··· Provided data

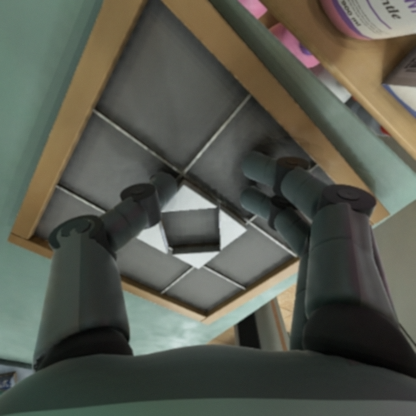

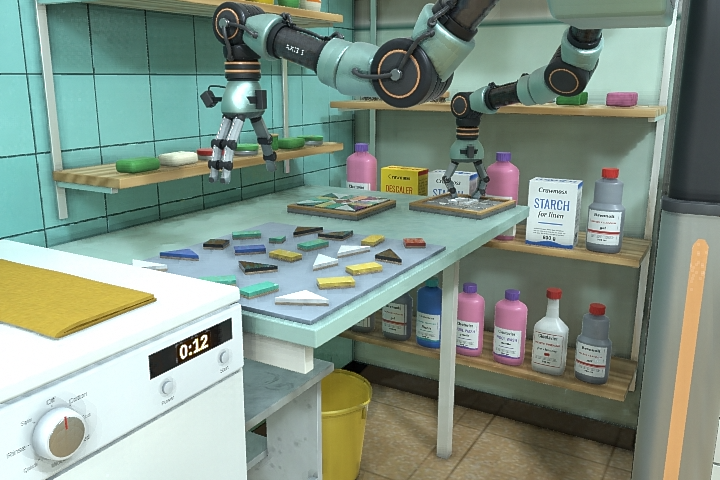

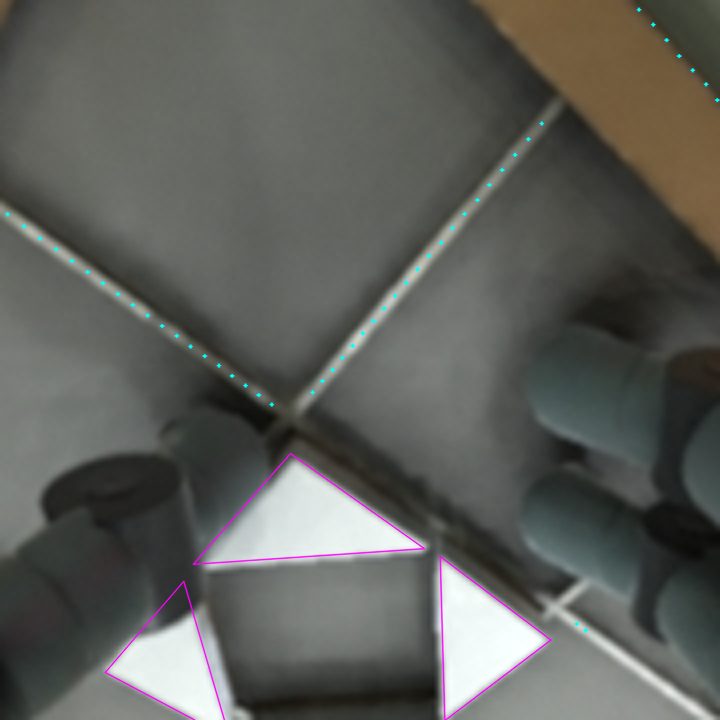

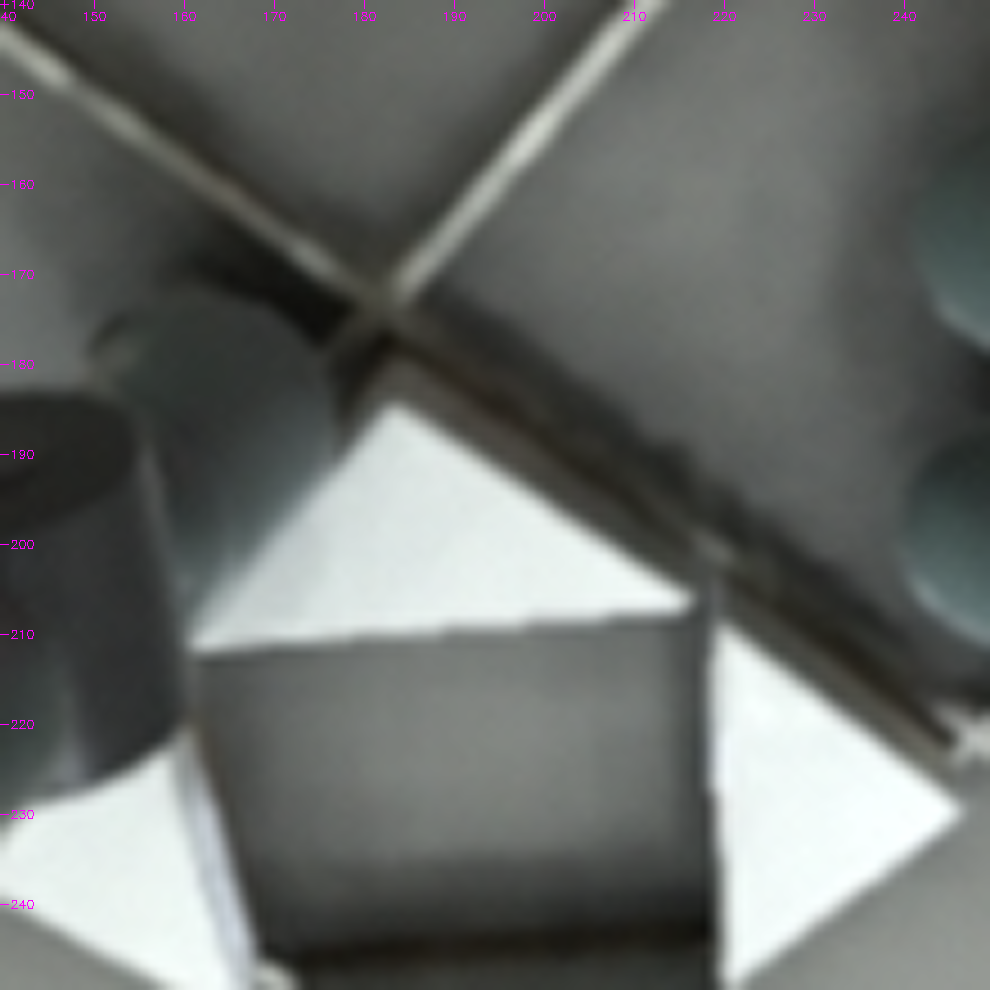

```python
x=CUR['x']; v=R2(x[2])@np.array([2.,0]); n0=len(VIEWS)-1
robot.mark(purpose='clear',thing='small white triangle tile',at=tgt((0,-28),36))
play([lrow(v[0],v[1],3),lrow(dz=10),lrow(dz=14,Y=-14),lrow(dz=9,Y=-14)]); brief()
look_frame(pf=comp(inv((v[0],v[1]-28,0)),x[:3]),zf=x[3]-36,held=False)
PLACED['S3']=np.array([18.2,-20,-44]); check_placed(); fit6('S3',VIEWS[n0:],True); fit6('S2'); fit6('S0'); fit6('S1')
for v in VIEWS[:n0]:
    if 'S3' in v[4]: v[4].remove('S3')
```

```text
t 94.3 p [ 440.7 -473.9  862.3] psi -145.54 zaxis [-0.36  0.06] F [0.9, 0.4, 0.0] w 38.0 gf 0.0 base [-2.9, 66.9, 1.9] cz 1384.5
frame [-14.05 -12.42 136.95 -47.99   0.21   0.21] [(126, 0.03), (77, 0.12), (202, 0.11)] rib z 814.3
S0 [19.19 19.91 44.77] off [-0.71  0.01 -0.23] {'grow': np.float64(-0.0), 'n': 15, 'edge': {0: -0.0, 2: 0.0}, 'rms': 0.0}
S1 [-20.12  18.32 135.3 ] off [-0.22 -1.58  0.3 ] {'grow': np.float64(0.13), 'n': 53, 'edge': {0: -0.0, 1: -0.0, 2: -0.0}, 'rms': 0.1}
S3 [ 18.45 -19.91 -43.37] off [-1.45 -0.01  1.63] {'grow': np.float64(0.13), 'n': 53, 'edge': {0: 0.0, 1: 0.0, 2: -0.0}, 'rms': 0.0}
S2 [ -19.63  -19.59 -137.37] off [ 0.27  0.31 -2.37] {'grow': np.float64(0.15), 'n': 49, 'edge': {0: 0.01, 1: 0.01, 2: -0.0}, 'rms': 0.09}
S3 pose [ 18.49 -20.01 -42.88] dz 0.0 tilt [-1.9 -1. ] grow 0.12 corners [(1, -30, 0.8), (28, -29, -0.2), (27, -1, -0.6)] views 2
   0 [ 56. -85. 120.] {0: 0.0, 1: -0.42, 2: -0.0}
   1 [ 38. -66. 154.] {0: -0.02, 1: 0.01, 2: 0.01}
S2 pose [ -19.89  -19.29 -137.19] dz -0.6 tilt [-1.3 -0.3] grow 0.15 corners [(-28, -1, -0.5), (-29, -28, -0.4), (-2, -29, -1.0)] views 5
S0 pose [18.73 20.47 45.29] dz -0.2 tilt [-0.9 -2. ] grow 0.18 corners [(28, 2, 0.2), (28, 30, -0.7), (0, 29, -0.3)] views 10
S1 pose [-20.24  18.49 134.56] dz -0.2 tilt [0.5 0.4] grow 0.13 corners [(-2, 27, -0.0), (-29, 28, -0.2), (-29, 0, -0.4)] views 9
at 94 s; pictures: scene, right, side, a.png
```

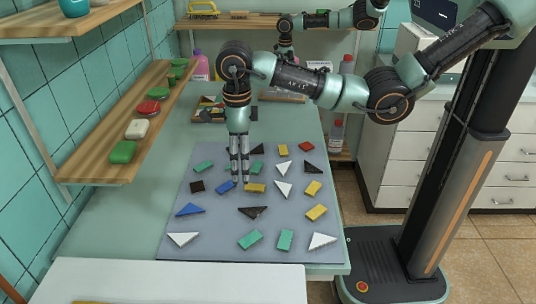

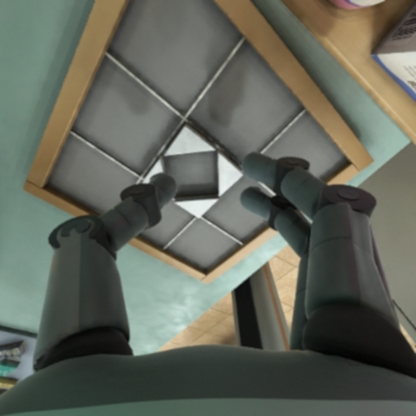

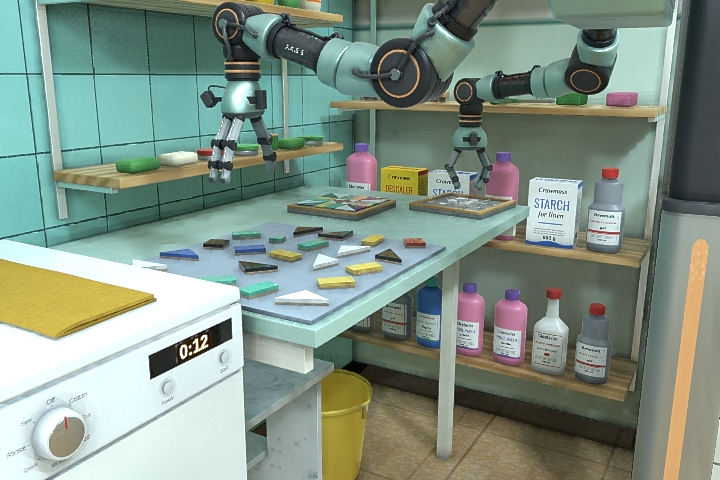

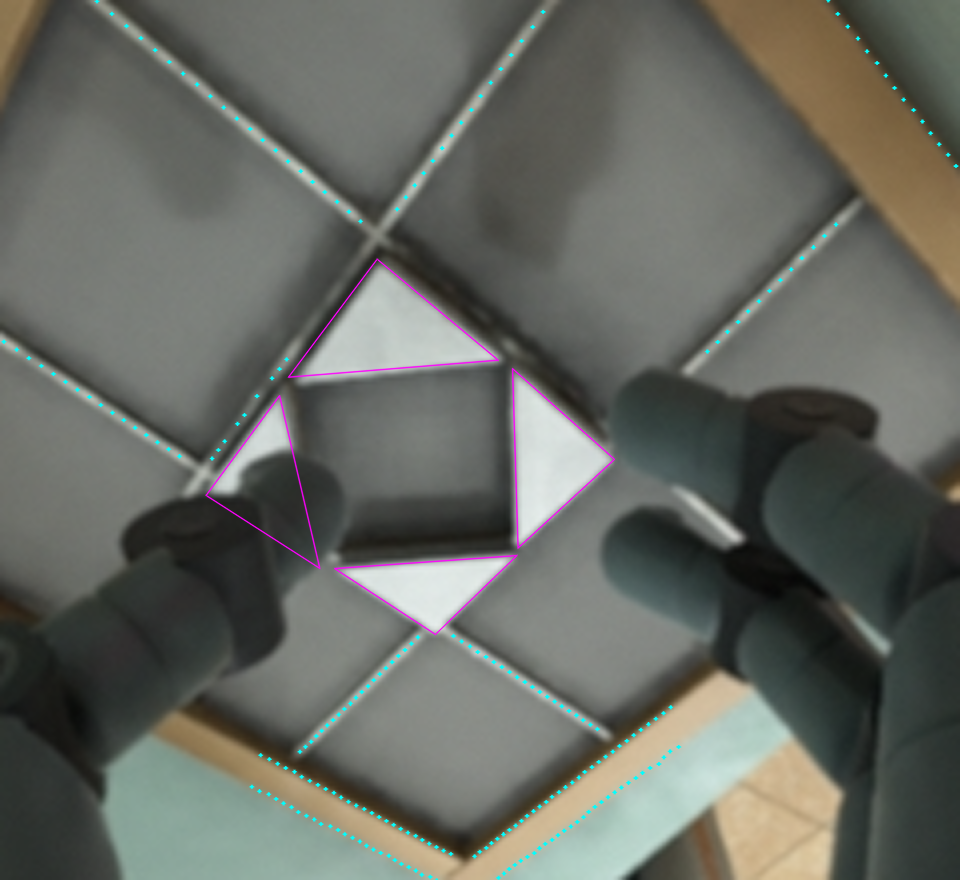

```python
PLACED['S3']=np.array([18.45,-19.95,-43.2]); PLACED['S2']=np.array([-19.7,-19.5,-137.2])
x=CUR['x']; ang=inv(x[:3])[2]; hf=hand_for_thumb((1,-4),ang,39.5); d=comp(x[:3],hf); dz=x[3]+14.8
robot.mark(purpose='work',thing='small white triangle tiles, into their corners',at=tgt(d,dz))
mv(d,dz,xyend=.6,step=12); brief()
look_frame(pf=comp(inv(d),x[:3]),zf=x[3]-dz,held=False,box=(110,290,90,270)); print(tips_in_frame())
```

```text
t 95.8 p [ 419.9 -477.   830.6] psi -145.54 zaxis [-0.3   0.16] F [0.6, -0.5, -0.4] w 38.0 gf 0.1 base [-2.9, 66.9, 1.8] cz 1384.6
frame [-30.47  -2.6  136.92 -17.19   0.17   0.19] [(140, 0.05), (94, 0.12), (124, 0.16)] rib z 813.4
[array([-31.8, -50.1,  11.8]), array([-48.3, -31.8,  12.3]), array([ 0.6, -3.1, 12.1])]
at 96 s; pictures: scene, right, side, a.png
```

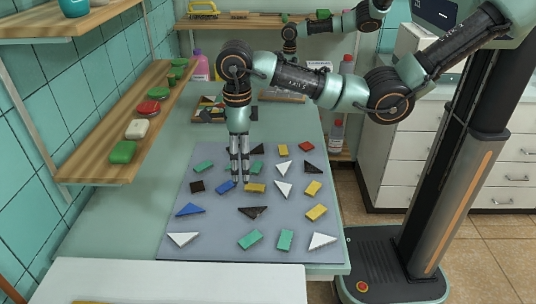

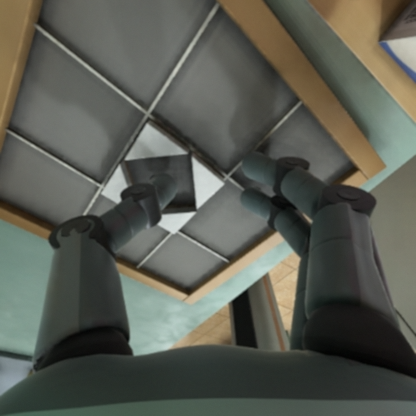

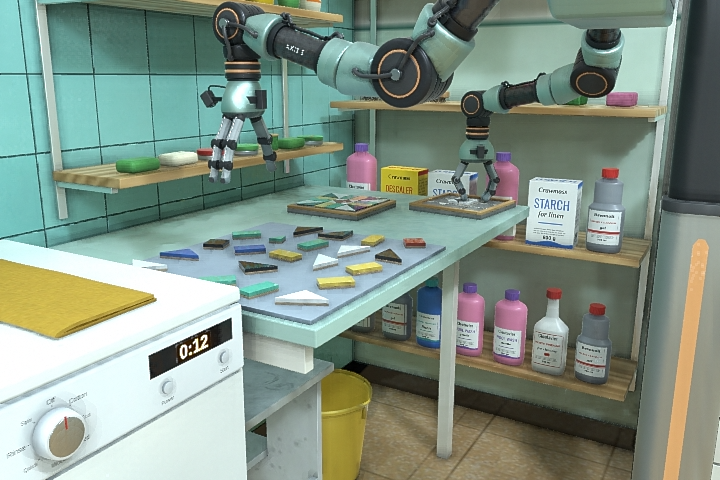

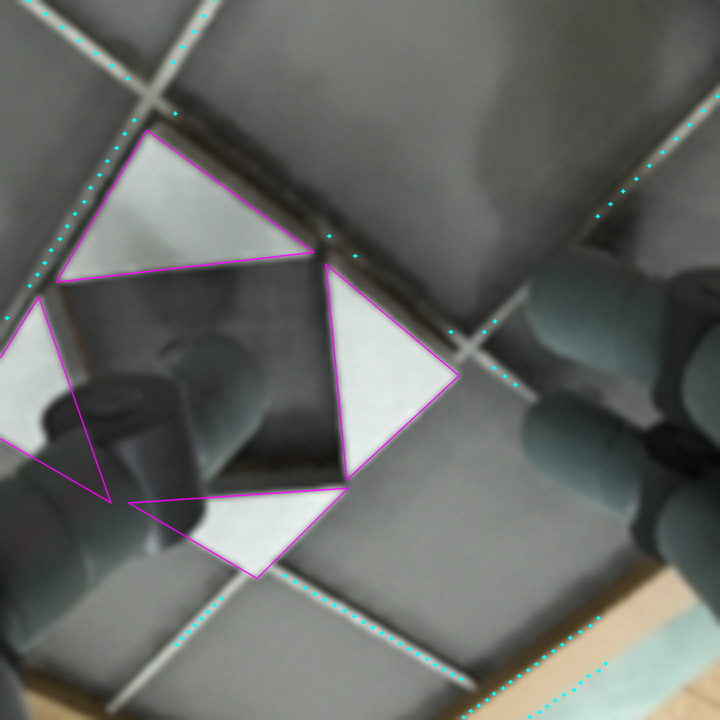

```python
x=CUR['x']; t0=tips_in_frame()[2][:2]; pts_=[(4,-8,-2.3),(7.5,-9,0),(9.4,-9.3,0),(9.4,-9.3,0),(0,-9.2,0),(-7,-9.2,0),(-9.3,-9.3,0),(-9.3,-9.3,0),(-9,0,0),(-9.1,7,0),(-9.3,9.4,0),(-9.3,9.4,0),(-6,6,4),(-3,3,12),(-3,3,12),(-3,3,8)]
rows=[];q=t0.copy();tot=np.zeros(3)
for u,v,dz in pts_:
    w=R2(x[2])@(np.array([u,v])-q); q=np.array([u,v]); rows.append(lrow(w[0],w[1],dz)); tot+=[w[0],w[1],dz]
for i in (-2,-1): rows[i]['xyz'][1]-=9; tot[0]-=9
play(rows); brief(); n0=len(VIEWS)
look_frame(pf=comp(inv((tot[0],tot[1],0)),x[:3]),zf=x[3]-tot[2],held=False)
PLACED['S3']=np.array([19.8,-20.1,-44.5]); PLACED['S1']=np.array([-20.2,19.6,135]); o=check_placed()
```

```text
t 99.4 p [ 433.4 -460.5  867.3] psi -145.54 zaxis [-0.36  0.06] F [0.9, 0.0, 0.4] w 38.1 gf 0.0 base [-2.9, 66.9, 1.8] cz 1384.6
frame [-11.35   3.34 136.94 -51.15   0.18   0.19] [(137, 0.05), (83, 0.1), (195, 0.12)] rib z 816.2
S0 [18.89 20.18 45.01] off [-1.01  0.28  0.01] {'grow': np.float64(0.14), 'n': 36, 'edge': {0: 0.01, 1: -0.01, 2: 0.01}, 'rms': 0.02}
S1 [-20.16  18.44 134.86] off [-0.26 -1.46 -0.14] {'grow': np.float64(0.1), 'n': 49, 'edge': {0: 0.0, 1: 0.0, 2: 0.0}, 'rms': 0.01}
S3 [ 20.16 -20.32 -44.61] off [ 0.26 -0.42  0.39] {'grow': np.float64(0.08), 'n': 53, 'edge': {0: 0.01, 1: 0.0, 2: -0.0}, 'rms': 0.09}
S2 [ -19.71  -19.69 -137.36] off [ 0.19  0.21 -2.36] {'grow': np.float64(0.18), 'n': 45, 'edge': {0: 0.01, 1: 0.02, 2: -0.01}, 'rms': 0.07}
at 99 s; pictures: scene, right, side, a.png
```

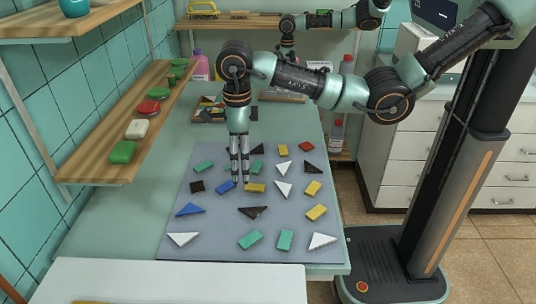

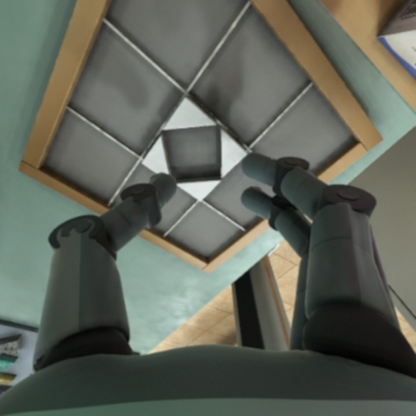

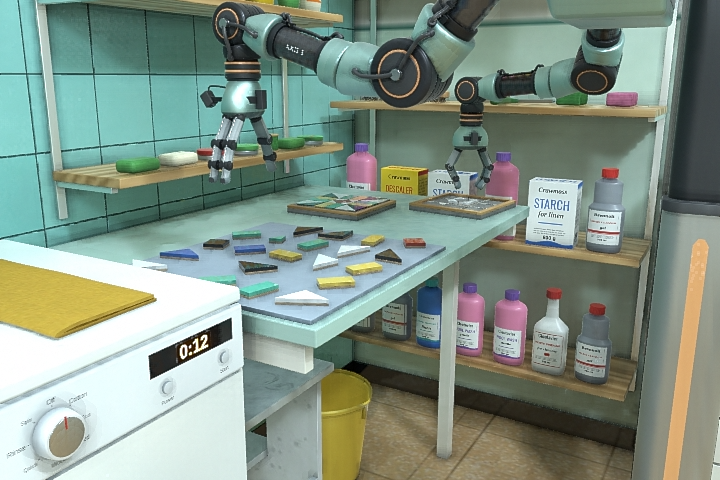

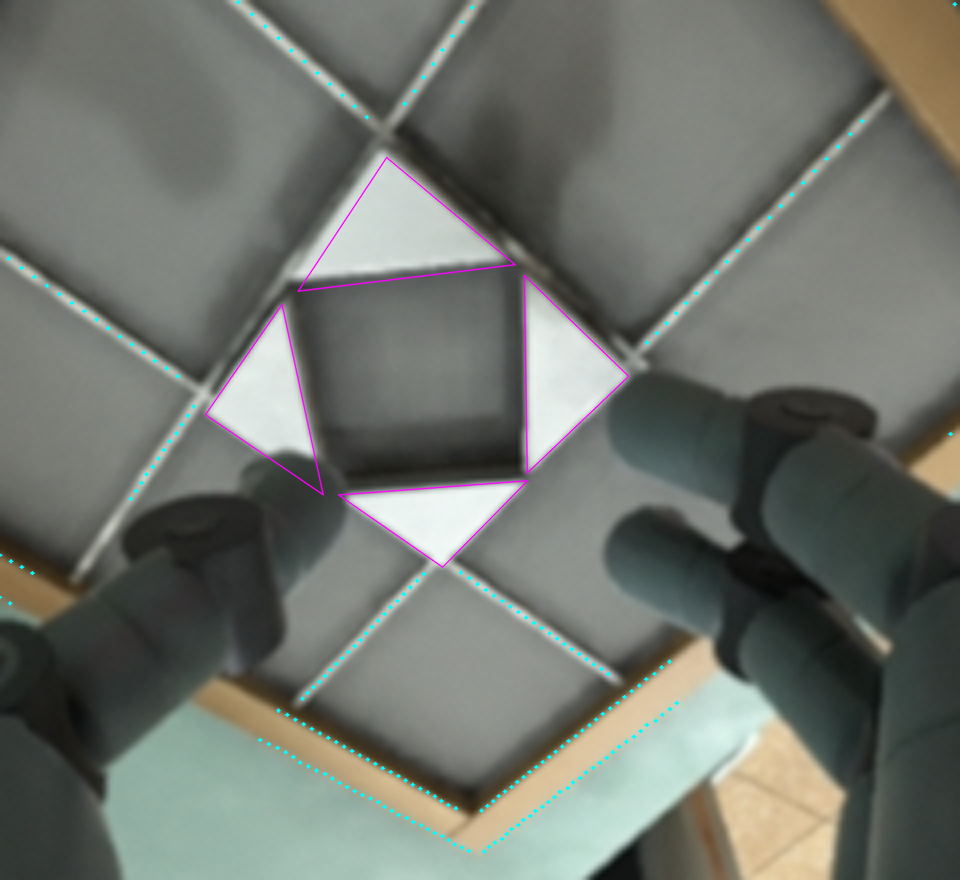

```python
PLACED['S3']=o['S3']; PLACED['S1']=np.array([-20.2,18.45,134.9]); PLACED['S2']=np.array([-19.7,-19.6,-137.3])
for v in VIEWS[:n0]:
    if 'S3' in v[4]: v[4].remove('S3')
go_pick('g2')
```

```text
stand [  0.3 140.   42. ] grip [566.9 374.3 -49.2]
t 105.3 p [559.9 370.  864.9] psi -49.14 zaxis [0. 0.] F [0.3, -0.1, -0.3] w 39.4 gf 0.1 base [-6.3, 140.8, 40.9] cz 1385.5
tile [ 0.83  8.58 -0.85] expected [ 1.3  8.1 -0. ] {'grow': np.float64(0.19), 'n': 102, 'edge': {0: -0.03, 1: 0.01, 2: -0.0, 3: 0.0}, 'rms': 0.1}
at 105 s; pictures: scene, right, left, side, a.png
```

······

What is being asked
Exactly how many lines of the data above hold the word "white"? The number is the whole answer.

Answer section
2